Il minuscolo esploratore si fa
strada attraverso le crepe e oltre il crollo, scomparendo alla vista. Myra
chiude gli occhi per concentrarsi sulla connessione con la creatura, seguendo
ogni suo movimento fino a quando il vermetto non emerge dall’altra parte.
Ciò che vede è una stanza
imponente, quadrangolare, con quattro massicci pilastri di pietra decorati da
intricate iscrizioni leggermente luminescenti. In fondo a questa stanza, il
vermetto vede l’elemento più significativo dell’intero scenario: due
gigantesche porte di bronzo.
Le famigerate Porte di Bronzo di
Berranzo.
Myra prova a lanciare la mage hand
per aprire le porte, ma sono troppo pesanti e, di conseguenza, queste non si
smuovono e il piccolo verme non riesce ad andare oltre.

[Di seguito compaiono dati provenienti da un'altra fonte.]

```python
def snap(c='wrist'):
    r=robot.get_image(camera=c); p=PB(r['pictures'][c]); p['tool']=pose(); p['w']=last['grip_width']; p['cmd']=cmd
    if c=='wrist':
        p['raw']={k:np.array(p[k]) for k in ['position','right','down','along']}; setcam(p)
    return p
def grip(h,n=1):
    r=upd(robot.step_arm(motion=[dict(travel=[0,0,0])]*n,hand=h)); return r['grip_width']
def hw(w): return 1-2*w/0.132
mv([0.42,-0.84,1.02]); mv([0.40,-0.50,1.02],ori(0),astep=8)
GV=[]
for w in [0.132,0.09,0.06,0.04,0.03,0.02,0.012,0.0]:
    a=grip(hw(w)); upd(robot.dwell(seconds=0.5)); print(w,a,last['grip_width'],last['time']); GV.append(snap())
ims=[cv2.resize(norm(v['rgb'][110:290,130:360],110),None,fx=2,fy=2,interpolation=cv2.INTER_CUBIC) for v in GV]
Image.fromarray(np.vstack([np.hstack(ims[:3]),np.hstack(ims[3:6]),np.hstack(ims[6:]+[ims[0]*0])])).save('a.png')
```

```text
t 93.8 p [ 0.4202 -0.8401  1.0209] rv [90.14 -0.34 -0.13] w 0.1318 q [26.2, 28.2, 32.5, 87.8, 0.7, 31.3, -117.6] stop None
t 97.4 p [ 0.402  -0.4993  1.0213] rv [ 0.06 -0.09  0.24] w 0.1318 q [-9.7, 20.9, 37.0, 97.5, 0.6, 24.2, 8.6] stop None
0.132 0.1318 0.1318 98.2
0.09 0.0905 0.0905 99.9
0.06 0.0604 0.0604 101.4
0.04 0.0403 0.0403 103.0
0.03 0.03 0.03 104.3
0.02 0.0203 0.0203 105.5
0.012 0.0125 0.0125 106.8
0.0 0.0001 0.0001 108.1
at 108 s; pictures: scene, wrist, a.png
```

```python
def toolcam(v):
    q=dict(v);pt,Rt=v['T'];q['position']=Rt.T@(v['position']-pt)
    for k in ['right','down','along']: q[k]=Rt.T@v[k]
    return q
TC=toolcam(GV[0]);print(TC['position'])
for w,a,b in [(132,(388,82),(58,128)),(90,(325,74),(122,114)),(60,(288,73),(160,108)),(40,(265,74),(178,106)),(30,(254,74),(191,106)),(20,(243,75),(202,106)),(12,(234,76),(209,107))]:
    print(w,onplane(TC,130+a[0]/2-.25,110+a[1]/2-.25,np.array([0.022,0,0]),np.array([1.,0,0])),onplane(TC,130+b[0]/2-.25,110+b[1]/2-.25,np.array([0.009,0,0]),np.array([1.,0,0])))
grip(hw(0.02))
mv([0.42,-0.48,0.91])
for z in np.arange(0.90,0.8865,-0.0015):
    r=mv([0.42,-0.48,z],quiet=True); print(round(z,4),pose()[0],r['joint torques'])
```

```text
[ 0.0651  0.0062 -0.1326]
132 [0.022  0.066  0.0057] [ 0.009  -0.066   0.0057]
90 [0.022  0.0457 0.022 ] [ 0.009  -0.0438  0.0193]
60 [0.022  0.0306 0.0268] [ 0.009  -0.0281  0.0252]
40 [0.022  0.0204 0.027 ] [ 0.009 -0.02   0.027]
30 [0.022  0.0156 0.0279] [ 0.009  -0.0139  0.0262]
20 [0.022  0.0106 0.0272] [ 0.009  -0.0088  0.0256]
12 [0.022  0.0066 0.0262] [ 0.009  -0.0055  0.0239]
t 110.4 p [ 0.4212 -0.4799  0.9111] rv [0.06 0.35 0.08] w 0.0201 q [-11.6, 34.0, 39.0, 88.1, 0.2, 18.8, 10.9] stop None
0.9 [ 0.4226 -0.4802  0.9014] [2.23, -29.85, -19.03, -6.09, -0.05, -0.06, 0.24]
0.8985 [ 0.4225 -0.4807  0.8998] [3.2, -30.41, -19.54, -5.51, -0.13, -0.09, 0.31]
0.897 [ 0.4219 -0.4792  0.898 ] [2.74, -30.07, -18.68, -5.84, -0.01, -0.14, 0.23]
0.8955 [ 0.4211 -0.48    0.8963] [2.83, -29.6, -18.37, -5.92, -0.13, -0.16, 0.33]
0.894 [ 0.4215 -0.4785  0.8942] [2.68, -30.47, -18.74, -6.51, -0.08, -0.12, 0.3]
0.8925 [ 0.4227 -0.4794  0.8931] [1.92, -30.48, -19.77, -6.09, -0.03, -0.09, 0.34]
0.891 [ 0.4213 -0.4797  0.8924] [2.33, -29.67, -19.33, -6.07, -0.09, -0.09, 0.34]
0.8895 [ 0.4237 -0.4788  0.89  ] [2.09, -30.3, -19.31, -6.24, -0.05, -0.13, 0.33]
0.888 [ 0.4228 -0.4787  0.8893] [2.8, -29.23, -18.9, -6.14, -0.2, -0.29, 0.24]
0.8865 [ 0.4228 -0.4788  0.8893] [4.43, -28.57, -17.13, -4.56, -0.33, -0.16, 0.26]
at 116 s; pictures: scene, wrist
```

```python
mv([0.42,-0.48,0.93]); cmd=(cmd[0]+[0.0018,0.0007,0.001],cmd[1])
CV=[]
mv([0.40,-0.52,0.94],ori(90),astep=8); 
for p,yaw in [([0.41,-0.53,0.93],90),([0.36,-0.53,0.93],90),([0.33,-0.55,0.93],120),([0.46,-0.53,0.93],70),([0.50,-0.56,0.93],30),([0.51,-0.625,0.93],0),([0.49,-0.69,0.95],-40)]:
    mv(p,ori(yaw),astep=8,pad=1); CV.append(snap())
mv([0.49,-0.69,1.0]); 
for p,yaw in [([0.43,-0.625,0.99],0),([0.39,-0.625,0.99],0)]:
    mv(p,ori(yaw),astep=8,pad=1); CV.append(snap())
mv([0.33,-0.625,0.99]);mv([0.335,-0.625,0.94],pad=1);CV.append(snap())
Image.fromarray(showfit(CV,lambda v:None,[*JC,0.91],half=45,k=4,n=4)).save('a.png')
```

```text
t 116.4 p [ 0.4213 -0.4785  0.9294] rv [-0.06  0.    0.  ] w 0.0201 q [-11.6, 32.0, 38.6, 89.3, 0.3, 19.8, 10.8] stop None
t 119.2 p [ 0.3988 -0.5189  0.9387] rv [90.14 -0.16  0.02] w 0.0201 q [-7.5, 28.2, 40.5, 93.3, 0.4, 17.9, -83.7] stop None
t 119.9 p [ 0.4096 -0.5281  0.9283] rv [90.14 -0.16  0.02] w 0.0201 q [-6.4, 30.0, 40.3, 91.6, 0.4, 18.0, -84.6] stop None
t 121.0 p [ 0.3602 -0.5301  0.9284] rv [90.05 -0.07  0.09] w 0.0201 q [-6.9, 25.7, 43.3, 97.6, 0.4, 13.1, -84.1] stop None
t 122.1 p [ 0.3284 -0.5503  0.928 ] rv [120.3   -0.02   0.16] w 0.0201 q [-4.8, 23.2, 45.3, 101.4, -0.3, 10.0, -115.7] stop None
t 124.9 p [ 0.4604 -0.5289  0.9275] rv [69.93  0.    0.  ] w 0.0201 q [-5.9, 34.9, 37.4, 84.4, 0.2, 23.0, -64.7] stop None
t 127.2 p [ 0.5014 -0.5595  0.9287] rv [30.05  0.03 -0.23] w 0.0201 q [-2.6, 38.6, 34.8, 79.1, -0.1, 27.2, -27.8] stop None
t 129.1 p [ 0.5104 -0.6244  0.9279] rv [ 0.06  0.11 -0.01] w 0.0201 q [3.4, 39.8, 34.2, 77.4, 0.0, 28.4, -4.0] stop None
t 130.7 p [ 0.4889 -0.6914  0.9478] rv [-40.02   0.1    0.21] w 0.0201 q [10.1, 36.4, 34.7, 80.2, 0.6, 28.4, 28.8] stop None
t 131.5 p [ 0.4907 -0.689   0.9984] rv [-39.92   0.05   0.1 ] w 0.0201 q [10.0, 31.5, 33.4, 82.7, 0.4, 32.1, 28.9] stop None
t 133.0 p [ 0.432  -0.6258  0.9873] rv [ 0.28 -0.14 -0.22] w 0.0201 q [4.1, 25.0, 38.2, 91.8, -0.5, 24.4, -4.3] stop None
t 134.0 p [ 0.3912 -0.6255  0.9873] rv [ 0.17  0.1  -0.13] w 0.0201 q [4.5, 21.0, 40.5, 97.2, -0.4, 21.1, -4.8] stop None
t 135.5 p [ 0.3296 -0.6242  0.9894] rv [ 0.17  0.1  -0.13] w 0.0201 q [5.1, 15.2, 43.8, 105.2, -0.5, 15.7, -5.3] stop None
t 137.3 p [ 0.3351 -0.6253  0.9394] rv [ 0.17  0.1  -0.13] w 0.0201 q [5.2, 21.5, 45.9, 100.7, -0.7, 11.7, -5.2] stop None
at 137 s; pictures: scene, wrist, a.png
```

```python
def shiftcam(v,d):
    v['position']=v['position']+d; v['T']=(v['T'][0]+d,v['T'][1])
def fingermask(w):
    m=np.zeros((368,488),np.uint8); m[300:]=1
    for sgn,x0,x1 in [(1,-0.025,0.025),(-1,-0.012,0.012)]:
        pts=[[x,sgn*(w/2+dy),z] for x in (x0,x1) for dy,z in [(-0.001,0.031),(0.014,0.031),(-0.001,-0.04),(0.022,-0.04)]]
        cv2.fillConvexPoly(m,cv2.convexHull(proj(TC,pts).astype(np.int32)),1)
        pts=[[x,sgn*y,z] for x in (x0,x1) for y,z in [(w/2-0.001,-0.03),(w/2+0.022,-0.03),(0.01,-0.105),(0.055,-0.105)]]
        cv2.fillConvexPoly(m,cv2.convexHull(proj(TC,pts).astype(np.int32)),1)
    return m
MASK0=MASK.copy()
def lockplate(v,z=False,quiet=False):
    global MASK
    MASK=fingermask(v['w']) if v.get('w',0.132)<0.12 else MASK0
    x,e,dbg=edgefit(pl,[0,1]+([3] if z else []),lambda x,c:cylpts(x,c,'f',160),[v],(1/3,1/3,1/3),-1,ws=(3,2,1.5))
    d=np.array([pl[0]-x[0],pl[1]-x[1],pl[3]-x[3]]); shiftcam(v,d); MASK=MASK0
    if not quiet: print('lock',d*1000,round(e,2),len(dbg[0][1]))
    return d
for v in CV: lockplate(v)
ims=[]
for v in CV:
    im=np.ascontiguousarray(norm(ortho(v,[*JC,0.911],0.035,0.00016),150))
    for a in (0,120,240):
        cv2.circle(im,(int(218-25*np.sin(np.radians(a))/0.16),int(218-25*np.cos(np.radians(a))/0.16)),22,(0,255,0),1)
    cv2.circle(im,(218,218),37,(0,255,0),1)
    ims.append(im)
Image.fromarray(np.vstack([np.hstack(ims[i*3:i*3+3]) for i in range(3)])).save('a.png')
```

Bisogna prendere la situazione per
le pallette (pelosette) e agire.
Britz, con la precisione e
l’occhio esperto di chi sa dove mettere le mani, analizza il crollo e individua
un punto critico. Se rimosso con attenzione, potrebbe creare un’apertura senza
far venir giù l’intera caverna sulle loro teste.
L’idea di usare la magia per
facilitare il lavoro viene subito accantonata, più che altro perché nessuno ha
voglia di testare sulla propria pelle quanto sia resistente la volta della
miniera.
Dopo un po’ di fatica e qualche
imprecazione, riescono finalmente a spostare abbastanza macerie da rivelare un
passaggio che conduce alla stanza successiva.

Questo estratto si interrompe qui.